There is an opensource project captury using this solution. In this project, the code is executed in context of rendering thread of the application, effectively slowing down the rendering of every frame by grabbing, compressing and saving every frame, before it the buffers gets swapped.

1.2.4  Hardware Solution

A hardware solution means plugging some device into output of graphics card and process it on other computer or in the device itself. This solution needs separate hardware, it is quite expensive, and is not synchronized with the application’s speed. The output signal needs to be cropped when rendering only into a window. In addition, the captured signal has given parameters, like resolution, which are not easily controllable during the grabbing process. On the other hand, it has absolutely no impact on the application itself, as there’s no processing on the rendering machine.

As the acquisition of the video from graphics hardware in real-time is an interesting problem new solutions implemented directly in the graphics boards rises. In August 2009, nVIDIA released solution to record/output SDI uncompressed video directly to/from Quadro GPU’s memory. As this information is too much new, we had no chance to test it before fiinalizing the text.

1.3  Communication Chain Architecture

Various configuration of communication chain have been described in [3]. The common characteristics of the chain is in generalized form presented by scheme in Figure 2. The scheme represents the actual state of implementation consisting of components which will be described in next parts of this report in more detail.

The main subjects of interest are black boxes representing already mentioned video-grabbing component which is in our case implemented as software video grabber. The second is the multichannel video player which can receive all available data channels (up to this time multiple channel video stream and interaction command stream).
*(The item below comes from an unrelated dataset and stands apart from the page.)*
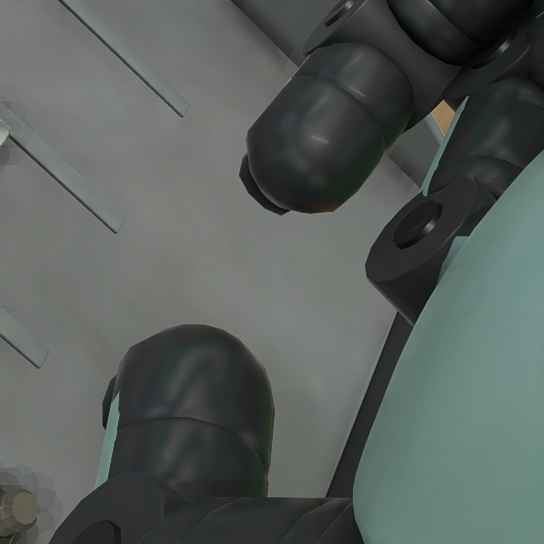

Both of these components are now described in the next sections.

2  Multi-Threaded Real-Time Video Grabber

The solution we propose is a modified approach to wrapping rendering library’s calls and injecting our code there.
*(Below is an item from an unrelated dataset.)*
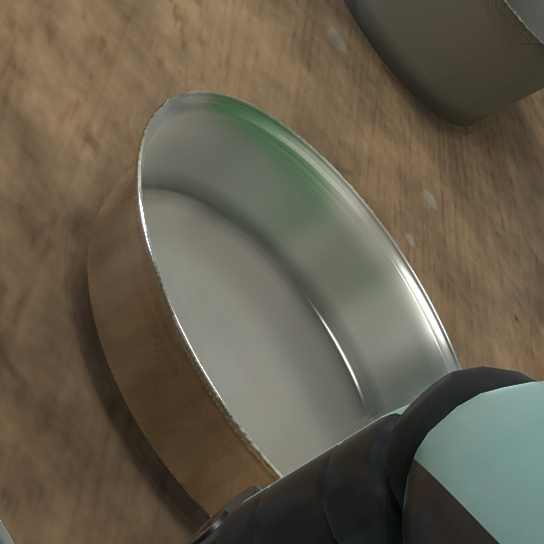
The key is in using a wrapper, that “hooks” onto few library calls in order to retrieve information about application’s window and to grab the window in a right time.

The grabbing itself is done in the context of the rendering thread using standard methods to retrieve the content of framebuffer. This directly implies that, when rendering in quadbuffer mode for active stereoscopy, we can easily get both images as we can control the flow of the code. After getting the frame we send it to an other thread to next process. This ensures that the impact will be as small as possible, provided the machine has multi-core CPU or multiple CPUs. The processing itself can also be done in multiple threads to use more available cores more effectively. In the processing threads, we can save the video to the local storage or stream it over network and optionally compress it.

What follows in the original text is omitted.